Bryon, I think you might be revealing a little too much information here. I imagined the offending hair was on your chest. Now I have a mental picture which is much less pleasant!
 
jsrocket said:
Bryon, I think you might be revealing a little too much information here. I imagined the offending hair was on your chest. Now I have a mental picture which is much less pleasant!

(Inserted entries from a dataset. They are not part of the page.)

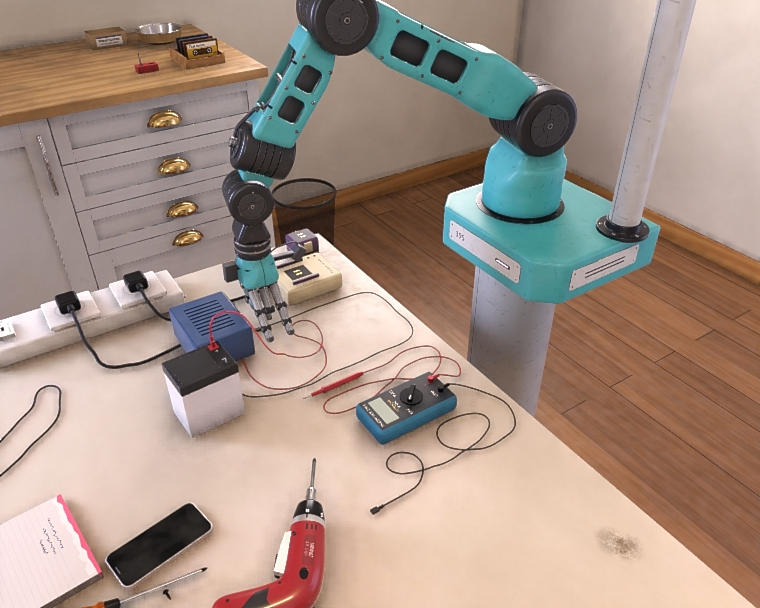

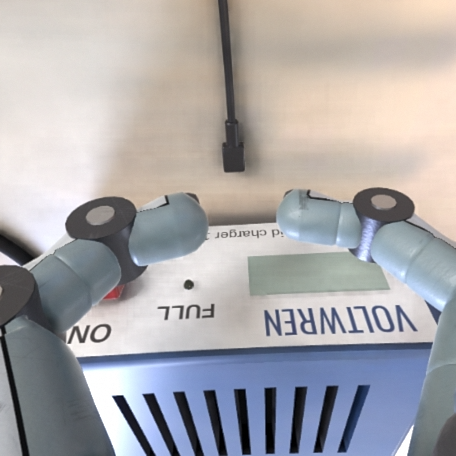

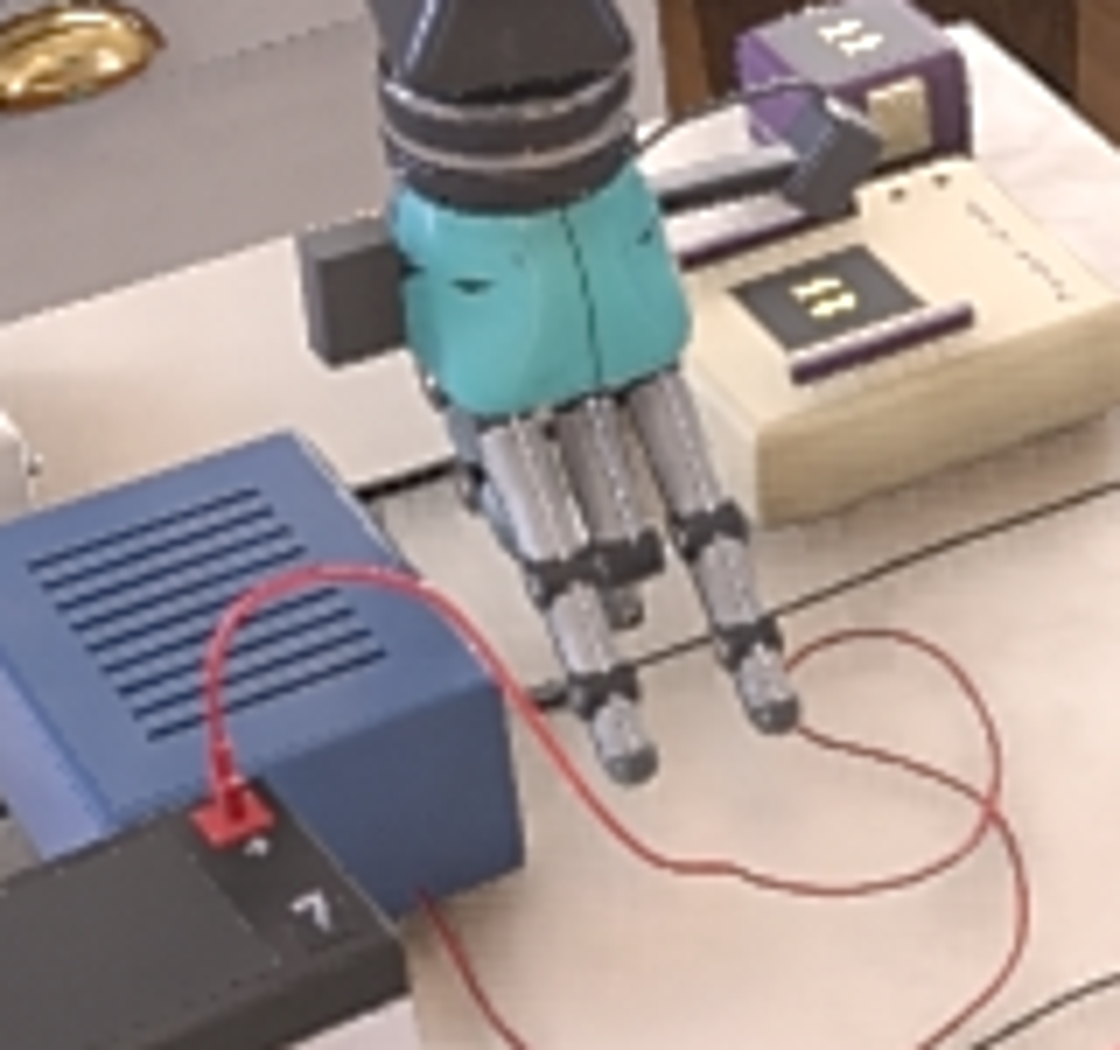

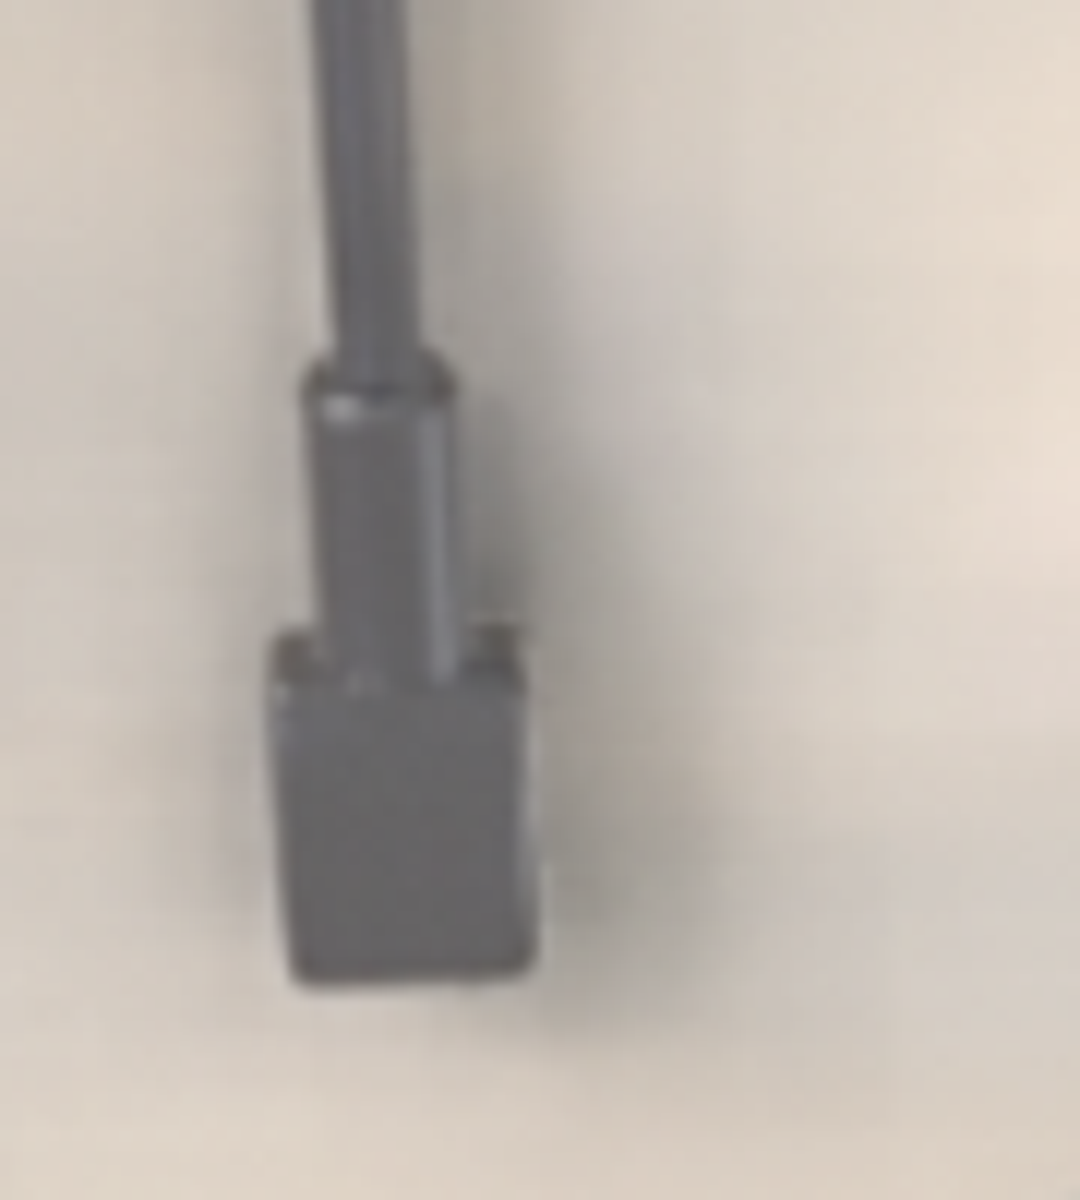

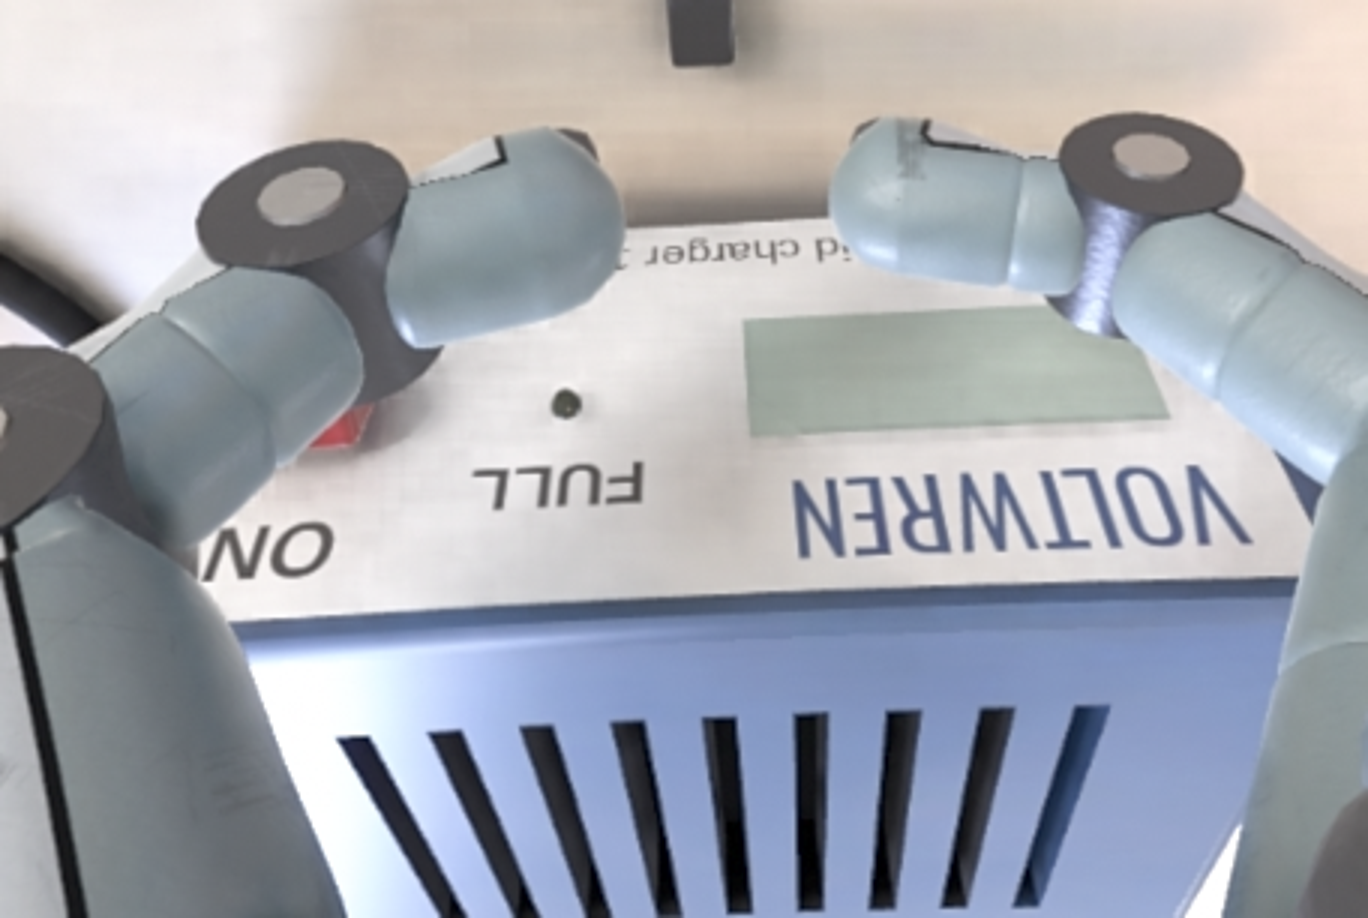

BWAHAHAHAHAHA and your assessment would be correct Jim!!! Hence my want to remove the "offenders" Guess I could start with a weed whacker and then move to cold wax:rofl: :rofl: :rofl: :rofl:
 
Laura Fopiano said:
BWAHAHAHAHAHA and your assessment would be correct Jim!!! Hence my want to remove the "offenders" Guess I could start with a weed whacker and then move to cold wax:rofl: :rofl: :rofl: :rofl:

OMG the mental visions in my mind, TAKE THEM AWAY! :rofl: :rofl:
 
Stardust said:
OMG the mental visions in my mind, TAKE THEM AWAY! :rofl: :rofl:
Shhh my child, now, close your eyes, deep breath, hold it, gently rub your ear lobes, exhale...wooo saaaaa, again, deep breath, hold it, hold it, exhale....wooo saaaaa. Now isn't that better???



Ah jeez who am I kidding...AHAHAHAHAHAHAHA pretty nasty huh??? AHAHAHA!!